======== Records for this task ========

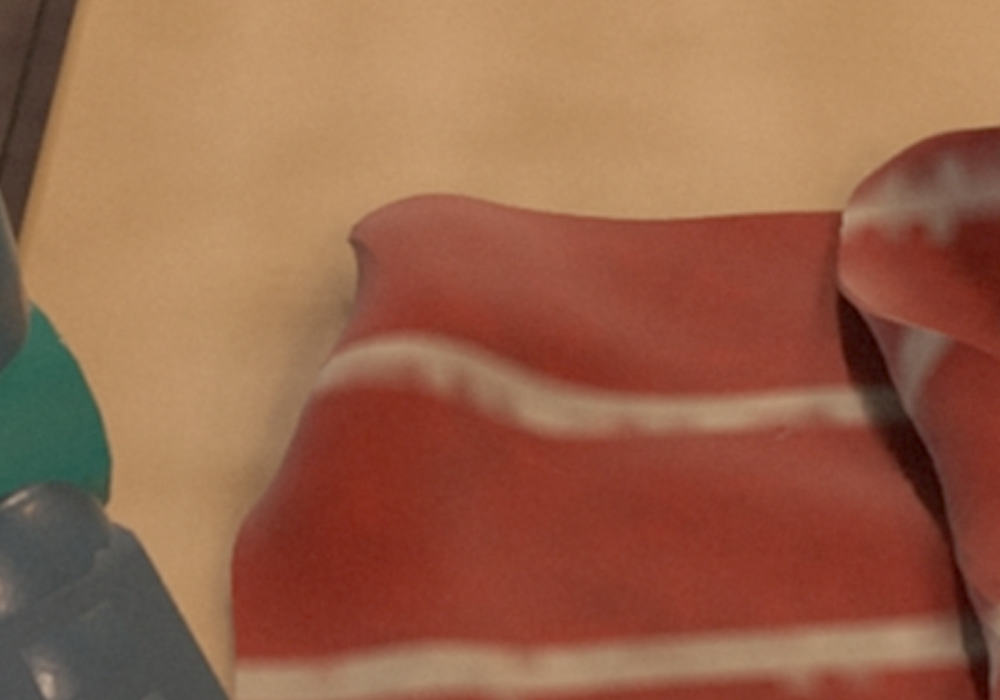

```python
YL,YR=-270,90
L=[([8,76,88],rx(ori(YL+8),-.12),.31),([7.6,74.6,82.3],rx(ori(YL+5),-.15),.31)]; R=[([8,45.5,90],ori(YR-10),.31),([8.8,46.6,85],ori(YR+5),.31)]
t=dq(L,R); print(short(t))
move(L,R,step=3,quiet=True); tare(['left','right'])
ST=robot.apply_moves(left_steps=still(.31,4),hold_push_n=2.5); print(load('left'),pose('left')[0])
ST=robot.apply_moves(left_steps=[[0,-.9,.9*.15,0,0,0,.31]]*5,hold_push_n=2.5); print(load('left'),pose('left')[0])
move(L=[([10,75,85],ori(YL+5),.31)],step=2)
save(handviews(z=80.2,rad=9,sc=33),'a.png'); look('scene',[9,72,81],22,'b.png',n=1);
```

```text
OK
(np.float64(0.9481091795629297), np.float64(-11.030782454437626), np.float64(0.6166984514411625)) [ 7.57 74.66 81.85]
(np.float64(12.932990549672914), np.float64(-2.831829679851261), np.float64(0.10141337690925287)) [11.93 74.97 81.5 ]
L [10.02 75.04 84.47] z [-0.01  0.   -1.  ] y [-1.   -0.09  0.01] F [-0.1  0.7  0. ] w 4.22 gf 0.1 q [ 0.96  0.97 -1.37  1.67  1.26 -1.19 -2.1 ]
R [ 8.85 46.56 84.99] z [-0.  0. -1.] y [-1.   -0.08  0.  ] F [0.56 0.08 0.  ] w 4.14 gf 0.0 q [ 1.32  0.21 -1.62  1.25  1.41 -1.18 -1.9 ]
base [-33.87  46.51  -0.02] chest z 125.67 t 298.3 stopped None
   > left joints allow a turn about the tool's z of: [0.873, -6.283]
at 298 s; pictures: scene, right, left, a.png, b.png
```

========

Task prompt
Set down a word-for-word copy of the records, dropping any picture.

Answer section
```python
YL,YR=-270,90
L=[([8,76,88],rx(ori(YL+8),-.12),.31),([7.6,74.6,82.3],rx(ori(YL+5),-.15),.31)]; R=[([8,45.5,90],ori(YR-10),.31),([8.8,46.6,85],ori(YR+5),.31)]
t=dq(L,R); print(short(t))
move(L,R,step=3,quiet=True); tare(['left','right'])
ST=robot.apply_moves(left_steps=still(.31,4),hold_push_n=2.5); print(load('left'),pose('left')[0])
ST=robot.apply_moves(left_steps=[[0,-.9,.9*.15,0,0,0,.31]]*5,hold_push_n=2.5); print(load('left'),pose('left')[0])
move(L=[([10,75,85],ori(YL+5),.31)],step=2)
save(handviews(z=80.2,rad=9,sc=33),'a.png'); look('scene',[9,72,81],22,'b.png',n=1);
```

```text
OK
(np.float64(0.9481091795629297), np.float64(-11.030782454437626), np.float64(0.6166984514411625)) [ 7.57 74.66 81.85]
(np.float64(12.932990549672914), np.float64(-2.831829679851261), np.float64(0.10141337690925287)) [11.93 74.97 81.5 ]
L [10.02 75.04 84.47] z [-0.01  0.   -1.  ] y [-1.   -0.09  0.01] F [-0.1  0.7  0. ] w 4.22 gf 0.1 q [ 0.96  0.97 -1.37  1.67  1.26 -1.19 -2.1 ]
R [ 8.85 46.56 84.99] z [-0.  0. -1.] y [-1.   -0.08  0.  ] F [0.56 0.08 0.  ] w 4.14 gf 0.0 q [ 1.32  0.21 -1.62  1.25  1.41 -1.18 -1.9 ]
base [-33.87  46.51  -0.02] chest z 125.67 t 298.3 stopped None
   > left joints allow a turn about the tool's z of: [0.873, -6.283]
at 298 s; pictures: scene, right, left, a.png, b.png
```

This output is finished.